On my way back to Perth I also passed through Cottesloe Beach. I was very certain that it was Cottesloe because every sign in the little hamlet said so. Every shop was the Cottesloe something and I am sure that even the local convenience – the dunny – is called the Cottesloe dunny. It had a bit of a Sylt feeling to it (which only means something to people who know the Island of Sylt in the far north of Germany), but more Kampen than Westerland.

Former neighbours of Ute in Flying Fishpoint most recently moved to this part of the world and I might consider a visit next time, should the opportunity arise again.
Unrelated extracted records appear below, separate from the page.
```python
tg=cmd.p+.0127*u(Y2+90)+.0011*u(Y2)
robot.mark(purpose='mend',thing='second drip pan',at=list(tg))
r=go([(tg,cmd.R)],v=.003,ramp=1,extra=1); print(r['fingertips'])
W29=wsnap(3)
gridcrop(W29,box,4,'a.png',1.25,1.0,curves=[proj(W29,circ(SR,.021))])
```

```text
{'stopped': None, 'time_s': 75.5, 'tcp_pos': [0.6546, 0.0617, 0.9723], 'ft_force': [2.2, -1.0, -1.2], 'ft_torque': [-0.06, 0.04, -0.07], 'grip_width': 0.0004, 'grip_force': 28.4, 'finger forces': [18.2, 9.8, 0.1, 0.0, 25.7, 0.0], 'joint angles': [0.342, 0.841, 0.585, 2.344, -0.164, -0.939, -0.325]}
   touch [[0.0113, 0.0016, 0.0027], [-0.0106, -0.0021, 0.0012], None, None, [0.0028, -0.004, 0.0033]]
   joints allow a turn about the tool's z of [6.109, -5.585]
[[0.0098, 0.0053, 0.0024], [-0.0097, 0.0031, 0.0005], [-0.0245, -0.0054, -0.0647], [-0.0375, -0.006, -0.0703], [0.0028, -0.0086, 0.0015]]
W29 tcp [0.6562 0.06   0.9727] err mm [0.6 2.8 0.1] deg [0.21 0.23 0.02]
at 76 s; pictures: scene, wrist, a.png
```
Arriving back in Perth proper I drove around a bit basically in search of my landmarks but with an open eye for the immediate surroundings and thought that in some of the places MacMansion must have had its birthplace in this part of the world. It is, I must admit, a type of architecture which tends to be a bit hard on the eye and, I suspect, on the soul as well. And no number of Corinthian pedestals or Tuscan urns can compensate for the intrinsic harshness.

Allowing myself a late afternoon nipple from my bottle of WA white and an extensive afternoon nap I returned the car and got back on my feet, wandering for a while the streets of Inner City Perth. With the Friday Afternoon hustle and bustle in full swing the city had a remarkably relaxed feeling and the traffic on the main thoroughfares was approximately comparable to the traffic on an early Easter Sunday morning on Pitt Street. A fact which makes sitting in an open restaurant on or close to the footpath and in close proximity to the main road quite an acceptable proposition.

During all this relaxed meandering around town and every now and then popping into the hotel room I also managed to get some work done, resulting from my numerous e-mails which I caught up with on my day of arrival.